Thursday, October 03, 2013

Self Distract book: get off your backside and write


Wait. Shouldn't it be get on your backside? I hear of these writers who work standing up and I've even been hearing of ones who write at a stand-up desk while walking on a treadmill. I need to sit down.

Listen, so far this year I've written more than a quarter of a million words and they've all been published or are in the process of being published. I'm obviously a bit pleased with that because I can't measure quality but I can feel the width. But in the middle of the very busiest point, I had an idea.

Saturday 25 May. I'm on the bus going over to see my mother. Slightly bleary, slightly dazed: I'm writing the biggest and most complex book I've ever done and I've just been doing a long Doctor Who script and a short Birmingham Rep one. I was noodling on how I wouldn't have been able to do that before. Creatively, it was all new to me and I was reaching into new areas. But also just physically managing the volume of it all: that was new too. And I realised that there are things I've learnt about writing to deadlines and slicing your time up that had made this hectic time possible. Conceivable.

They'd also made it quite fun. Still daunting, but fun. I don't think I would've been capable of enjoying it a few years ago.

"That's a good idea for a book," I thought.

"Pardon?" said a woman sitting next to me.

"There are so many books about creative writing," I said. "Somebody should write one about doing it all productively, about the business of writing and of how to get things done without collapsing. Something about when you sit down at that glowing blank screen and don't know what to write next or are having to clutch your chest with anxiety about a deadline."

"I think this is my stop," she said.

It is a good idea. I'd buy that book. I mean, obviously I couldn't write it, I was far too busy.

But I did have my iPad with me on the bus.

So I wrote 1,000 words about the idea.

When I started writing there, it was meant to be a kind of prose sketch of the idea: a piece about what the book would be about, a piece that tested for me whether there was enough here to do a book. When I had reached my mother's place, I'd ended up with a book introduction. I emailed the text to Angela and a wee while later, she emailed back saying she loved it but I did have a typo on line three. Praise, encouragement and an eagle eye. Fantastic.

Obviously I couldn't write the book, I was far too busy.

Besides, if you're going to write about being productive, I think you have to be productive. You're rather beholden to that. You have to get on with it.

So.

Ninety-six days later, I had a proof paperback copy in my hands. "The Blank Screen: Productivity for Creative Writers".

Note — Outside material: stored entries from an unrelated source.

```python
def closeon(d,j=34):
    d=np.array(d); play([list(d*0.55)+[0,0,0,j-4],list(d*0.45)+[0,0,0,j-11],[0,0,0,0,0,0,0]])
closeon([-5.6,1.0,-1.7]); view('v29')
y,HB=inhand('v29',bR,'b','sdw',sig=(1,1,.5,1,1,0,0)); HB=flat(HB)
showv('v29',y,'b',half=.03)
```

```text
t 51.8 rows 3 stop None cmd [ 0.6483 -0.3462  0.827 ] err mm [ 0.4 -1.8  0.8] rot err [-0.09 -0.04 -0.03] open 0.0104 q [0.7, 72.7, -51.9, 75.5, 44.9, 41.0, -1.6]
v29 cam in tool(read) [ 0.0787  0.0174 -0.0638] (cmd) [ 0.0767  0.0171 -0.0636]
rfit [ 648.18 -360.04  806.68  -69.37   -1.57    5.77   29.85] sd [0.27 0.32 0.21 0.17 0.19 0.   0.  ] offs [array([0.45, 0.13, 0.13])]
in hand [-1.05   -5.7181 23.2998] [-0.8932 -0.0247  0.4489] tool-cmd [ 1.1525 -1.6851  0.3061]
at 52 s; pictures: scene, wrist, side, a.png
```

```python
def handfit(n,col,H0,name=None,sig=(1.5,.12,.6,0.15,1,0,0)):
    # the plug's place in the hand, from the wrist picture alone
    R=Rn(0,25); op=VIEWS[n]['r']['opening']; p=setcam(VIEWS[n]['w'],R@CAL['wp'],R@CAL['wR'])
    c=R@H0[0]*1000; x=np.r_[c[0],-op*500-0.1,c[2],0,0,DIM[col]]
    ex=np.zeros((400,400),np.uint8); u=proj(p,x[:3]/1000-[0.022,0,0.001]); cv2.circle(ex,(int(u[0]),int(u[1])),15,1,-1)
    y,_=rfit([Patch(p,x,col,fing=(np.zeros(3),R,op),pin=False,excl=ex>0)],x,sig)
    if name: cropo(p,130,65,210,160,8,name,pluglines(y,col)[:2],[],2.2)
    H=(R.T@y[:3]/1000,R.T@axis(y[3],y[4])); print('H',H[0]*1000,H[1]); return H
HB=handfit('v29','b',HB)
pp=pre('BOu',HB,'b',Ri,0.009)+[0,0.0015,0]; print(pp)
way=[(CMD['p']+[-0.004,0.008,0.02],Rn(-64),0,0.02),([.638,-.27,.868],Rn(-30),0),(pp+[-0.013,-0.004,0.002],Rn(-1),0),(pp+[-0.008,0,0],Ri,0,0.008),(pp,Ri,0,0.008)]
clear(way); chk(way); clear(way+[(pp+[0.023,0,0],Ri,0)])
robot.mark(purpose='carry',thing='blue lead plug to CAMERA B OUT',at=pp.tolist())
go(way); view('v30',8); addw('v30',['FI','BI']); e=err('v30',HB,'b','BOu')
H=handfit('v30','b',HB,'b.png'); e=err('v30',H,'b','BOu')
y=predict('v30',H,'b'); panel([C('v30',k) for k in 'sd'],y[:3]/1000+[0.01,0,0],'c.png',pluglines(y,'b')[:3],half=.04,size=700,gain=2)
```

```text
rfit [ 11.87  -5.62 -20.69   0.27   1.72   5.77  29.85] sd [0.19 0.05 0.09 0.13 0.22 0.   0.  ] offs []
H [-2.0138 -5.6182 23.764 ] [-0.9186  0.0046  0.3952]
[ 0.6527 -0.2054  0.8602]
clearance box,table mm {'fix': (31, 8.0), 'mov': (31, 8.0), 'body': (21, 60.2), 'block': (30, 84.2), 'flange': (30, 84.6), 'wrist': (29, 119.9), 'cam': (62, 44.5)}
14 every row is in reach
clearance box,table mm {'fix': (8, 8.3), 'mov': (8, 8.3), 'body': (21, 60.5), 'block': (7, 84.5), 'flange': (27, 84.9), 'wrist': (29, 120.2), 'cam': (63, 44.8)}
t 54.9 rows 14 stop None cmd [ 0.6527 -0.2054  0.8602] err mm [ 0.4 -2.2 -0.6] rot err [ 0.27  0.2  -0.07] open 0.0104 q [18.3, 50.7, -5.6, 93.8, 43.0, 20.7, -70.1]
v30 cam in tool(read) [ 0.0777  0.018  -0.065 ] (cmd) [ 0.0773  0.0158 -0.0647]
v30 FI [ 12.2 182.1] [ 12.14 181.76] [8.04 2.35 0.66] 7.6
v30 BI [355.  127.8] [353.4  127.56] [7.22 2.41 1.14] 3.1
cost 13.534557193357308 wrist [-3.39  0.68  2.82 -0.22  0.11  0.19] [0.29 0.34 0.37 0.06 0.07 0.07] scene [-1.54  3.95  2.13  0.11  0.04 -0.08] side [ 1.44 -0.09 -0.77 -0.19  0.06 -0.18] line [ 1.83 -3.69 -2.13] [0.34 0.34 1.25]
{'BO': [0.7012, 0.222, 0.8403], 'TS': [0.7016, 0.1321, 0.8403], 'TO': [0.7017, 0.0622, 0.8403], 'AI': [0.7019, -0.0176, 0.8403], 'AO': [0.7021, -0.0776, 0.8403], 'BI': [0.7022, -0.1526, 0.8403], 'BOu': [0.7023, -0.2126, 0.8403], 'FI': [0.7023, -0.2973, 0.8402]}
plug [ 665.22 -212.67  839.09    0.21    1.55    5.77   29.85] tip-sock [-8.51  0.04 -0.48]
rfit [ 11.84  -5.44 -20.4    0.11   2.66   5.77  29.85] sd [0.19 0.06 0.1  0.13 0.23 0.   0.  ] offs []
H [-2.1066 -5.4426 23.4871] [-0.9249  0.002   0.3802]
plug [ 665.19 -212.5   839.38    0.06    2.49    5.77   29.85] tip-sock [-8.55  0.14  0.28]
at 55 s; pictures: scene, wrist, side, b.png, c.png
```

BBC journalist, Doctor Who radio writer and book author William Gallagher shows you how to make the very most of your limited creative time. Find out when you write best – and when you really don't – plus how to remove many distractions and minimise all of them.
Learn how to get started when it's the last thing you want to do but the deadlines won't wait.
Turn email back into a genuine writer's tool, make phone calls a little easier and a lot more useful. Make your To Do list something you enjoy instead of always avoid. See how to stay the creative writer you are yet also become the efficient person everyone turns to.
Includes how to get more out of your computer and your kettle.

Charlie Jordan, who's interviewed me on BBC Radio and is a former Birmingham Poet Laureate whose work has choked me up , says:
"It has inspired me to look at my methods of writing more, and inspired me to attempt a few more 'morning pages' before the rest of the house wake up."
Journalist, scriptwriter, novelist and blogger Jason Arnopp – he could write a bit more, couldn't he? – proofread a copy, gave me loads of clever notes and concluded that the book has a lot of useful advice but:
"Jesus. I wonder if, at some point, you should somehow acknowledge that you are a DYNAMO and that most people don't work this hard?  Maybe even shouldn't!"
I have wanted to tell you about this book since about Sunday 26 May and actually I have leaked a few choice bits in blogs since then.

But I finally get to tell you about it properly today.

Because today "The Blank Screen" book goes on sale at the Birmingham Literature Festival.

I read the book now and it is like seeing the contents of my head on paper. Everything I do – everything I do that works, anyway – written out there in bouncy text. So my head is on sale at the most tremendous festival which is being held in my hometown and right at the new Library of Birmingham.

I'm going to try pausing the work for today to just enjoy this.

I'll try, anyway.

If you can't afford to stop working today, if you're having a really pressing, anxious writing day, let me help you. Here's a free PDF copy of The Blank Screen's key chapter on Bad Days. I hope you like it.

And if you do, the book is also available away from the festival: it's in paperback on Amazon UK and Amazon US, it's on Kindle for UK and US. It's actually available worldwide and an iBooks version is coming soon. I expect I'll babble at you here when that comes out but you'll definitely learn of it on the new website, theblankscreen.co.uk.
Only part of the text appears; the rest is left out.